A buggered fridge can be a big problem in the wrong circumstances but, the truth is, if your fridge stops working there’s a better than average chance the problem lies in the wiring side of things and not the fridge itself. Let’s take a look at how to narrow the cause of the problem down shall we?
First up, if the fridge won’t turn on and the lights or display don’t activate, check the fuse isn’t blown, which cuts all power off to the fridge. If the fuse is okay, ensure there’s power at the fridge’s plug. If you don’t have a test light, try running the fridge using the 240V mains power option; if it works, you know the 12V wiring is likely to be buggered.
Most fridges are actually designed to shut off if the voltage gets too low in order to save your battery, so a fridge that turns on but shudders or turns off intermediately is usually a suffering from a lack of voltage. This can be caused by anything from a dirty electrical connection like a faulty merit plug to the electrical cable used being too thin for its length and current draw, which doesn’t allow for voltage drop.
If your fridge turns on and operates but doesn’t seem to work efficiently or stays on constantly, check the fridge has adequate ventilation and airflow around the vents.

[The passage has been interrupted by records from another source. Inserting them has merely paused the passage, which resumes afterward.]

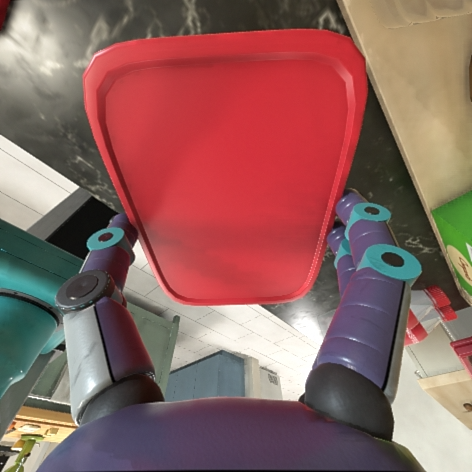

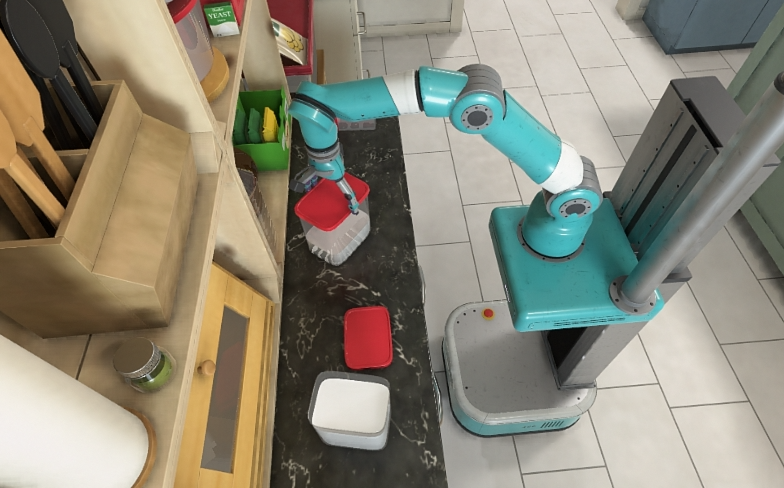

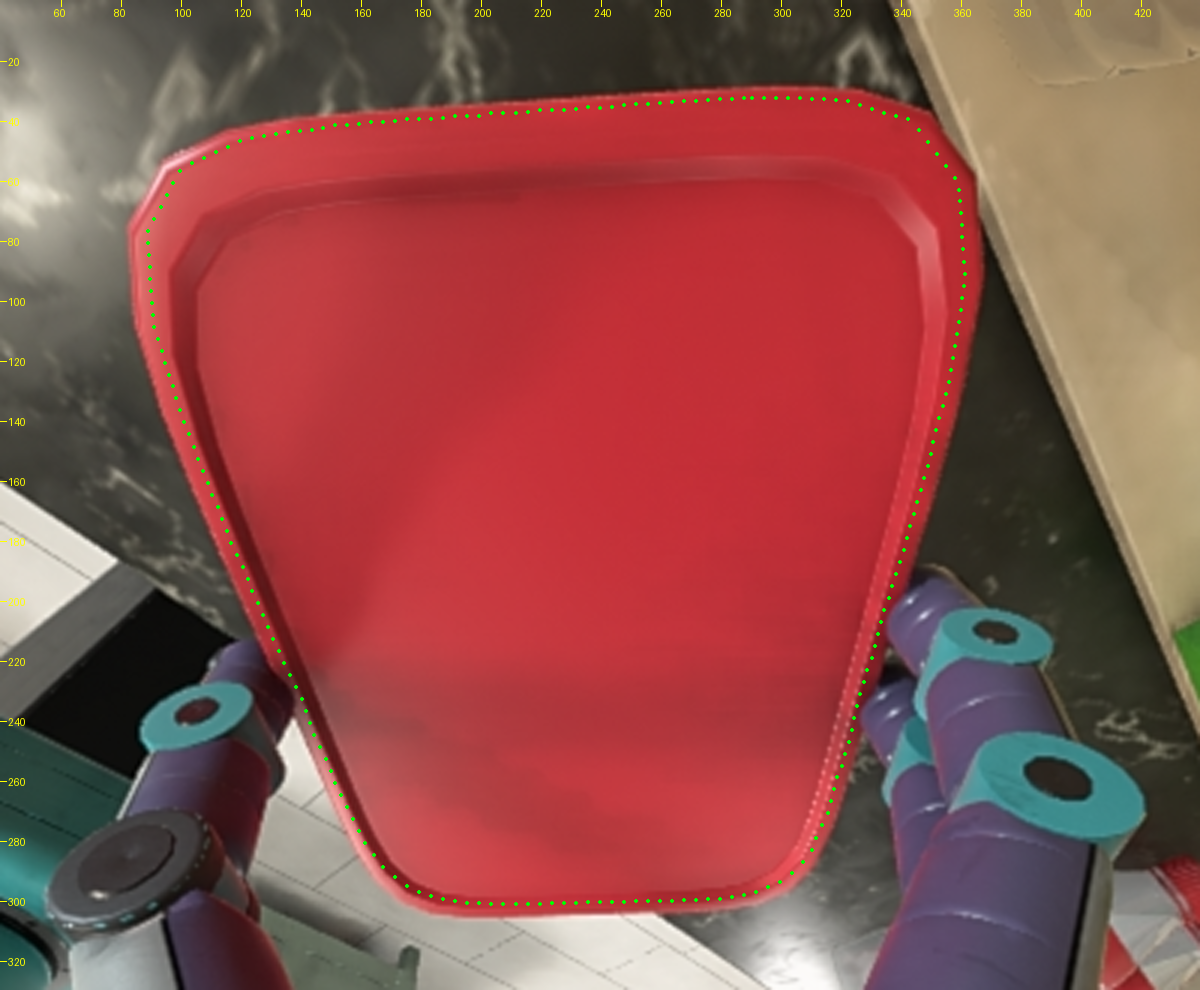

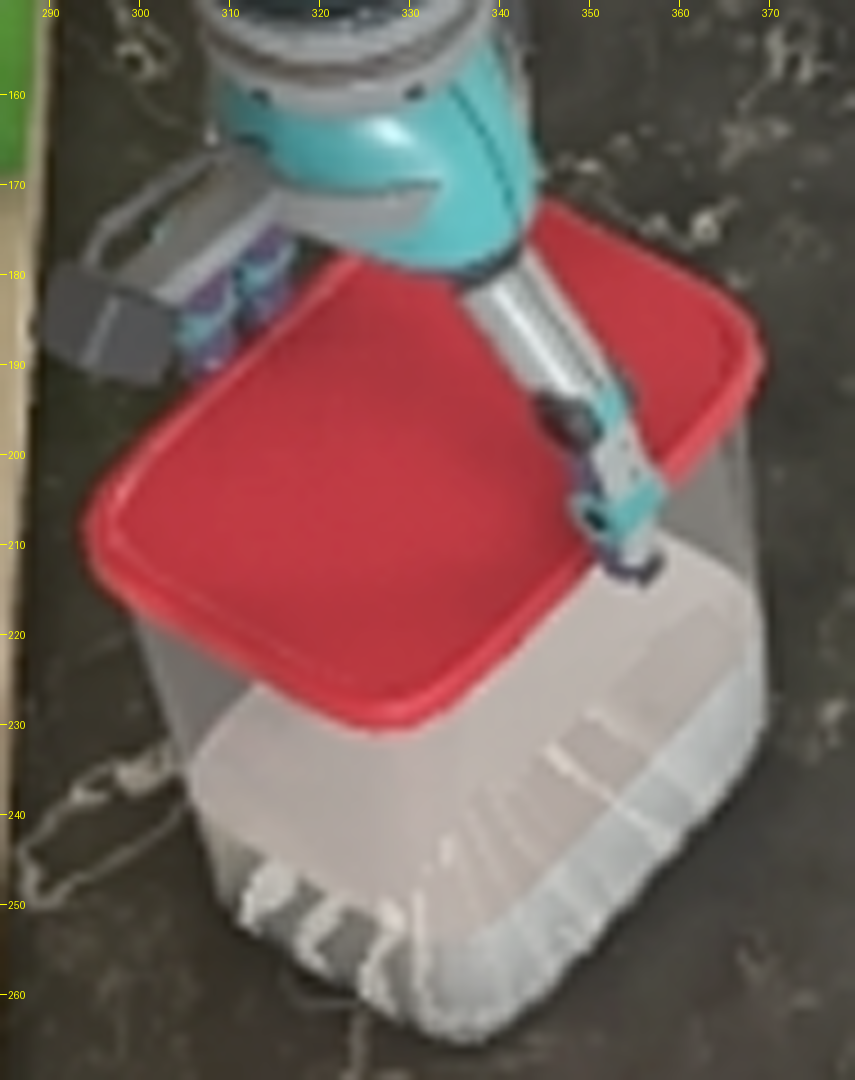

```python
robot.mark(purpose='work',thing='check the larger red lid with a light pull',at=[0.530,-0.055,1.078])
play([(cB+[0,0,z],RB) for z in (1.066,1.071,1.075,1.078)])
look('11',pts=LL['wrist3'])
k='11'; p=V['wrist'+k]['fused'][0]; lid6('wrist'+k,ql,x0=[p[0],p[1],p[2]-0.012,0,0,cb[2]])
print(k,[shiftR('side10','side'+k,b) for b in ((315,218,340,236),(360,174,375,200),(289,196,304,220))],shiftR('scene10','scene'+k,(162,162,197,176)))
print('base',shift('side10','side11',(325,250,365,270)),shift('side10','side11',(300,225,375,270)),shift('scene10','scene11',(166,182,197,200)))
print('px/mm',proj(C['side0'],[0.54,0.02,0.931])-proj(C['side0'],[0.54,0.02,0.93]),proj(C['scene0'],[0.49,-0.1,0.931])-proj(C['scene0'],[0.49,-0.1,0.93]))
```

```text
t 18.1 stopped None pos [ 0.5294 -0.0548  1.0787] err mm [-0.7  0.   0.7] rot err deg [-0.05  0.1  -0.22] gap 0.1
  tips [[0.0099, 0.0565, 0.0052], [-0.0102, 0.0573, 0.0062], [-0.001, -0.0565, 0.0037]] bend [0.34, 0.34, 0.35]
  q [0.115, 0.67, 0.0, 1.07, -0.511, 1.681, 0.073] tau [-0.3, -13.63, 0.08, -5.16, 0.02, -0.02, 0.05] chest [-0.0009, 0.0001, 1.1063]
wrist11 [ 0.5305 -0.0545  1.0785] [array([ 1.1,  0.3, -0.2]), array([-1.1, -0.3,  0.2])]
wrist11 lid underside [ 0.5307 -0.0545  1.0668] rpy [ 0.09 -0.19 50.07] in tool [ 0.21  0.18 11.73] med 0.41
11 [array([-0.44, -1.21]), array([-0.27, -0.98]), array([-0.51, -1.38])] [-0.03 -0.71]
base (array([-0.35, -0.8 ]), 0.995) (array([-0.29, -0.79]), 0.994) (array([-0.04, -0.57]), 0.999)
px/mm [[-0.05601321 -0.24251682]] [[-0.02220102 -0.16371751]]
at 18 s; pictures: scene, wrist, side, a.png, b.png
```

Most electric water pumps these days are pressure activated. That basically means the pump will turn on when it senses the water pressure in the lines drop below a predetermined rate, like when you open the tap and let the water out. It’ll also turn back off once the water pressure returns to a certain rate as well.
A pump that activates on its own without you operating the tap usually indicates there’s a leak in your plumbing, which allows the water pressure to drop below the water pumps activation trigger point. So it’s always a good idea to have the pump isolated via a switch just in case you damage a water hose on the road and the pump decides to pump the remaining water in your tank out!
Loose battery terminals are one of the leading causes of electrical failures on a camper trailer or 4WD. But there are literally dozens of bush mechanic fixes that will help tighten them up and get you out of trouble as a temporary solution.
First up, try wedging a strip of a soft drink can around the battery pole before wriggling the terminal over the top. The idea being it acts like a shim to help tighten it up!
Another option is to wind a self-tapping screw down between the battery pole and the terminal, once again to shim it up so the terminal can clamp up properly.
For loose crimp terminals, the fix is usually as simple as squeezing the female connector down onto the male terminal with pliers and/or soldering the join or terminal.
While camping isn’t about electrical gadgets there’s definitely a certain degree of satisfaction achieved when your 12V gear works perfectly. This is especially true when you end up adding a few flash upgrades that are a bit fancy and even more convenient. So if you’ve got a few unique ideas, and don’t mind getting your hands are a bit dirty, why not have a go at a few 12V upgrades? Chances are, you’ll absolutely love it!